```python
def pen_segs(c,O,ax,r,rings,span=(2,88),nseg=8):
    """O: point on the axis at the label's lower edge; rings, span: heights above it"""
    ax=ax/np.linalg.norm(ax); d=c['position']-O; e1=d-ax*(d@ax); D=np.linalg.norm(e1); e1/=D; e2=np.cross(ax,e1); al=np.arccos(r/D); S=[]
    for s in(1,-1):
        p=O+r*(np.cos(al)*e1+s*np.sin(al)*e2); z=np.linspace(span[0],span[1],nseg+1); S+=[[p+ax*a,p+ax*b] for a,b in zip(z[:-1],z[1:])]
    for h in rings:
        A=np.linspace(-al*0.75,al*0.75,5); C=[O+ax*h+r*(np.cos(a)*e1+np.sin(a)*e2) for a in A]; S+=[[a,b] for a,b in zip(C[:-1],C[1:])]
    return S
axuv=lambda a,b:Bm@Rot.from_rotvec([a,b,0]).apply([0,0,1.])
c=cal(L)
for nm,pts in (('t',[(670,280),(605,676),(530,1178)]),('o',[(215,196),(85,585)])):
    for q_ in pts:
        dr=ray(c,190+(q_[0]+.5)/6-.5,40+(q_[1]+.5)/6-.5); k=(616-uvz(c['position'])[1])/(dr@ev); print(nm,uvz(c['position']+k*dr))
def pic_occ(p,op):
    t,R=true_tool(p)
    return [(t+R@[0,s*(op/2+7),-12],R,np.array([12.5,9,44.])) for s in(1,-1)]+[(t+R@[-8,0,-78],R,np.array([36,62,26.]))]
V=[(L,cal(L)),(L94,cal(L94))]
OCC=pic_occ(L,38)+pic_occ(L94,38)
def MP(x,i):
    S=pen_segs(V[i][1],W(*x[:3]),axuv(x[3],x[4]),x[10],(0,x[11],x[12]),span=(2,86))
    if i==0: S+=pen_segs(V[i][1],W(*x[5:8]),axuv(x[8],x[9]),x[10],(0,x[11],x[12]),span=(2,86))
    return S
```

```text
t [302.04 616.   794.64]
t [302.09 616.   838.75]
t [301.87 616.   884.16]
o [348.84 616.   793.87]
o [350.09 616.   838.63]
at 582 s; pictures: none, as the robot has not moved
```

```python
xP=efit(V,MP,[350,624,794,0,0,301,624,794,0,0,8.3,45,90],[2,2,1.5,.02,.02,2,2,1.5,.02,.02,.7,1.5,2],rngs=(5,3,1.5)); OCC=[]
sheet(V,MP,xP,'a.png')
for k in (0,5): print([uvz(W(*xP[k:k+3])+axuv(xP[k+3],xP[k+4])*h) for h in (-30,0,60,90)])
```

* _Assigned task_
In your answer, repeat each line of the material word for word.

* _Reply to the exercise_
```python
def pen_segs(c,O,ax,r,rings,span=(2,88),nseg=8):
    """O: point on the axis at the label's lower edge; rings, span: heights above it"""
    ax=ax/np.linalg.norm(ax); d=c['position']-O; e1=d-ax*(d@ax); D=np.linalg.norm(e1); e1/=D; e2=np.cross(ax,e1); al=np.arccos(r/D); S=[]
    for s in(1,-1):
        p=O+r*(np.cos(al)*e1+s*np.sin(al)*e2); z=np.linspace(span[0],span[1],nseg+1); S+=[[p+ax*a,p+ax*b] for a,b in zip(z[:-1],z[1:])]
    for h in rings:
        A=np.linspace(-al*0.75,al*0.75,5); C=[O+ax*h+r*(np.cos(a)*e1+np.sin(a)*e2) for a in A]; S+=[[a,b] for a,b in zip(C[:-1],C[1:])]
    return S
axuv=lambda a,b:Bm@Rot.from_rotvec([a,b,0]).apply([0,0,1.])
c=cal(L)
for nm,pts in (('t',[(670,280),(605,676),(530,1178)]),('o',[(215,196),(85,585)])):
    for q_ in pts:
        dr=ray(c,190+(q_[0]+.5)/6-.5,40+(q_[1]+.5)/6-.5); k=(616-uvz(c['position'])[1])/(dr@ev); print(nm,uvz(c['position']+k*dr))
def pic_occ(p,op):
    t,R=true_tool(p)
    return [(t+R@[0,s*(op/2+7),-12],R,np.array([12.5,9,44.])) for s in(1,-1)]+[(t+R@[-8,0,-78],R,np.array([36,62,26.]))]
V=[(L,cal(L)),(L94,cal(L94))]
OCC=pic_occ(L,38)+pic_occ(L94,38)
def MP(x,i):
    S=pen_segs(V[i][1],W(*x[:3]),axuv(x[3],x[4]),x[10],(0,x[11],x[12]),span=(2,86))
    if i==0: S+=pen_segs(V[i][1],W(*x[5:8]),axuv(x[8],x[9]),x[10],(0,x[11],x[12]),span=(2,86))
    return S
```

```text
t [302.04 616.   794.64]
t [302.09 616.   838.75]
t [301.87 616.   884.16]
o [348.84 616.   793.87]
o [350.09 616.   838.63]
at 582 s; pictures: none, as the robot has not moved
```

```python
xP=efit(V,MP,[350,624,794,0,0,301,624,794,0,0,8.3,45,90],[2,2,1.5,.02,.02,2,2,1.5,.02,.02,.7,1.5,2],rngs=(5,3,1.5)); OCC=[]
sheet(V,MP,xP,'a.png')
for k in (0,5): print([uvz(W(*xP[k:k+3])+axuv(xP[k+3],xP[k+4])*h) for h in (-30,0,60,90)])
```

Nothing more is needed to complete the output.